4. Sacred: In its depiction of both psychic suffering and physical torment, the religious imagery of the Northern Renaissance provided an important model for the Expressionists. The crucifixion scenes of 15th-century painter Matthias Grünewald (above) were particularly influential for their use of color and dramatic rendering of the human body in anguish. Distorted and often emaciated renderings of the body by Schiele and Munch harken to Grünewaldian depictions of the suffering Christ and the ascetic saints.

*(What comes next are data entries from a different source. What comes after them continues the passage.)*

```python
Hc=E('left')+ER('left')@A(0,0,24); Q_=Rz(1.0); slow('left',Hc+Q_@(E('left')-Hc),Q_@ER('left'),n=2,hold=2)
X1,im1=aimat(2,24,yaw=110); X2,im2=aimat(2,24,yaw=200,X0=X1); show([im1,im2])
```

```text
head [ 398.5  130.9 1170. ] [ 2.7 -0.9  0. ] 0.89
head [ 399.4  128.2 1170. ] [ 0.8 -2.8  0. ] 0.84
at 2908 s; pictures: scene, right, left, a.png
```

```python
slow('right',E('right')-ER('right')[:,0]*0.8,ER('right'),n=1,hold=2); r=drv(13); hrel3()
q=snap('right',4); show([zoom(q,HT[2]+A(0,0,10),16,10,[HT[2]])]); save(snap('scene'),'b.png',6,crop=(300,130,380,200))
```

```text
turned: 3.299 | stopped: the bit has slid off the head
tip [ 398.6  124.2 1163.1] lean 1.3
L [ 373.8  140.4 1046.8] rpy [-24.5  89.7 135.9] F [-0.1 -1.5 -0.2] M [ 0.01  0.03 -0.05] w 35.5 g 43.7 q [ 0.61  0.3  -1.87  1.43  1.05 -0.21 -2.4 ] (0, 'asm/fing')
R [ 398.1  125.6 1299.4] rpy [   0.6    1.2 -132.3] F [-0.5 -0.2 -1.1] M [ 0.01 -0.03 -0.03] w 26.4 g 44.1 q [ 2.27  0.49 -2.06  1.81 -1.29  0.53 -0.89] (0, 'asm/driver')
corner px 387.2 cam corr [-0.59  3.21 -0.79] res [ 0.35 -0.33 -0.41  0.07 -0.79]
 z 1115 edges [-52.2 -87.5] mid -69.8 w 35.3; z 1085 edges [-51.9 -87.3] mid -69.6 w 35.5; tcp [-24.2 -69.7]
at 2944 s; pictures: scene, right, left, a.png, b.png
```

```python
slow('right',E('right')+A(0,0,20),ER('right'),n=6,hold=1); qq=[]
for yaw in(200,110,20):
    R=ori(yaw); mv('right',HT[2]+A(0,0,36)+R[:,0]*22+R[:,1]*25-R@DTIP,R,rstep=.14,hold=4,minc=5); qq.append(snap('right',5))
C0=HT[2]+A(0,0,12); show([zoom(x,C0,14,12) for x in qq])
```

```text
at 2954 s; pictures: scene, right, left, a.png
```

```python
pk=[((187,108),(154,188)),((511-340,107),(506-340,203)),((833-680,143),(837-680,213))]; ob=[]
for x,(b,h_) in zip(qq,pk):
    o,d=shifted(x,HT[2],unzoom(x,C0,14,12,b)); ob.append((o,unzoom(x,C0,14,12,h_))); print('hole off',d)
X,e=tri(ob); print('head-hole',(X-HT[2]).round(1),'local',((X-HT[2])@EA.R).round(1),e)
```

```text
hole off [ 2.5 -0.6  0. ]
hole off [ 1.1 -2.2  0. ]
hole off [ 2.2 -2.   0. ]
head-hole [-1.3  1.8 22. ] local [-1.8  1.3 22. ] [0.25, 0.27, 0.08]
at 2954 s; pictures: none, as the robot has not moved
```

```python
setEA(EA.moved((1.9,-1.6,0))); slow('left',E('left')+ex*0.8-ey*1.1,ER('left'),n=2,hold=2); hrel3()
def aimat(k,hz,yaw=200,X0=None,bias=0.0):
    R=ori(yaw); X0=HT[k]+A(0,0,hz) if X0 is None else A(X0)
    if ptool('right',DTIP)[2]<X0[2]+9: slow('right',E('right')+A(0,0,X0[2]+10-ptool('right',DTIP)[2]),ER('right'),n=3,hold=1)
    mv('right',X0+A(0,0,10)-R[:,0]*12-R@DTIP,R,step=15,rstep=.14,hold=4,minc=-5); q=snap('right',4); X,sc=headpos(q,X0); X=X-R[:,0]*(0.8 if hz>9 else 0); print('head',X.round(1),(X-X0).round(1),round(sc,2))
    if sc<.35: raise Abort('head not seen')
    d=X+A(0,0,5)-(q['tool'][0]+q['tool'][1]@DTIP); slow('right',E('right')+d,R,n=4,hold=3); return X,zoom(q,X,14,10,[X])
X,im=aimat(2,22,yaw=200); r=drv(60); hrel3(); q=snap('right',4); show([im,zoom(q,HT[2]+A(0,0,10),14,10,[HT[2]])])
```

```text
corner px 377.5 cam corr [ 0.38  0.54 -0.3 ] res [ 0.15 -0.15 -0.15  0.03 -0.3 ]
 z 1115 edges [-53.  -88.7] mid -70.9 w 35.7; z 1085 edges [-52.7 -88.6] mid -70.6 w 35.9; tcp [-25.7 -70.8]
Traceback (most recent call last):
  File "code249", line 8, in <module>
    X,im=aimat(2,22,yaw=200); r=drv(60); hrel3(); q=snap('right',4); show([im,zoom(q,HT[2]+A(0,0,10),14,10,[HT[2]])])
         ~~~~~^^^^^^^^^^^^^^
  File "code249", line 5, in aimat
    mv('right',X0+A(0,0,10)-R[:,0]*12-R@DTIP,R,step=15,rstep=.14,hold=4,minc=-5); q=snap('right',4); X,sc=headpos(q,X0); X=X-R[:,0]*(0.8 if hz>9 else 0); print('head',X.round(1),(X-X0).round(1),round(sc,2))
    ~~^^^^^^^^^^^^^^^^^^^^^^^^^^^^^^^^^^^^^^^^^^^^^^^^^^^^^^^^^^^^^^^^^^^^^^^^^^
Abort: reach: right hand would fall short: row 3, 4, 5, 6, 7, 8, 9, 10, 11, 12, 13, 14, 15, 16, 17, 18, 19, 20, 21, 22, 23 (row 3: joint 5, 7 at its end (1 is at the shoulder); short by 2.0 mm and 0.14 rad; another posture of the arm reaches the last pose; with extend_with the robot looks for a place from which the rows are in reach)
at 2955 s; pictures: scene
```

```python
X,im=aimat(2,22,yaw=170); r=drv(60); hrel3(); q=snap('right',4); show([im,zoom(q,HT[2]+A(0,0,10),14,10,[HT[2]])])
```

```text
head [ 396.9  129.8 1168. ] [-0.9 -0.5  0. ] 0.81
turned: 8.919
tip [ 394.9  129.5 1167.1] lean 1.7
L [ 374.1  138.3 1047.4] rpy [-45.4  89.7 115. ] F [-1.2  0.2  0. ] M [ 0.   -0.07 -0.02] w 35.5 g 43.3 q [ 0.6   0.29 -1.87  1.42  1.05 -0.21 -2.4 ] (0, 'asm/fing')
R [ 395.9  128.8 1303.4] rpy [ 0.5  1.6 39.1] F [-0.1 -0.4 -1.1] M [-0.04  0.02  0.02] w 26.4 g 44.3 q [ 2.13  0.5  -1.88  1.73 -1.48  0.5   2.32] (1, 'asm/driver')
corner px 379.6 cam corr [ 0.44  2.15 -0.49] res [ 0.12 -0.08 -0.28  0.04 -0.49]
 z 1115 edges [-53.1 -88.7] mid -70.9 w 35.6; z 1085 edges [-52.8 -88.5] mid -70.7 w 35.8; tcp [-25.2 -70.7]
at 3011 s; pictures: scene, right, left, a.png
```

EGON SCHIELE, KARDINAL UND NONNE ("LIEBKOSUNG"), 1912.
EGON SCHIELE, KARDINAL UND NONNE ("LIEBKOSUNG"), 1912. COLLECTION OF THE LEOPOLD MUSEUM , VIENNA.  Manfred Thumberger

5. Profane: Spiritual, yes, but the preferred subject matter of the Expressionists was far from puritanical. The works flirted with blasphemy, as in Schiele’s depiction of a cardinal and nun locked in an embrace (above), and some was considered outright criminal. Among the Expressionists, Austrian artists Schiele and Oskar Kokoschka both attracted particularly heated criticism for their erotic, unidealized nudes that frankly depicted such taboo themes as homosexuality and masturbation. In 1911 Schiele, who was known for his predilection for very young models, was briefly arrested after police confiscated hundreds of his “pornographic” drawings.

The opening of the "Degenerate Art" Exhibition.
THE OPENING OF THE 'DEGENERATE ART' EXHIBITION IN BERLIN, 1938. EMIL NOLDE’S CRUCIFIXION (1912) INSPIRED BY MATTHIA GRÜNEWALD IS VISIBLE AT CENTER.

6. Degenerate Art: With rise of the Nazism in Germany came the end of Expressionism. Classified as Degenerate, a catchall term for art considered morally suspect, Jewish or Communist, Expressionism was removed from museums and confiscated from private collections. In 1937, hundreds of works by Nolde, Heckel, Kirchner and Beckmann were seized. Many were subsequently included the Degenerate Art exhibition (above), which travelled throughout Germany and Austria. The following year, having been banned from art-making a distraught Kirchner committed suicide. 

Julian Schnabel in a white suit standing in front of one of his canvases.
ARTIST JULIAN SCHNABEL, NEW YORK, MAY 1986. PHOTOGRAPH COURTESY OF THE ESTATE OF EVELYN HOFER / CONTRIBUTOR, GETTY IMAGES.

7. Neo Expressionism: A half a century later, in the late 1970s and early 1980s, a group of artists including Jean-Michel Basquiat, Francesco Clemente, Georg Baselitz and Julian Schnabel rejected the cool industrialism of Minimalist sculpture and embraced painting with a color-charged energy. Known as the Neo-Expressionists these artists reacted against what they considered the stringency of Conceptual art, creating subjective and emotionally laden depictions of the human figure that harkened to older traditions of creative expression.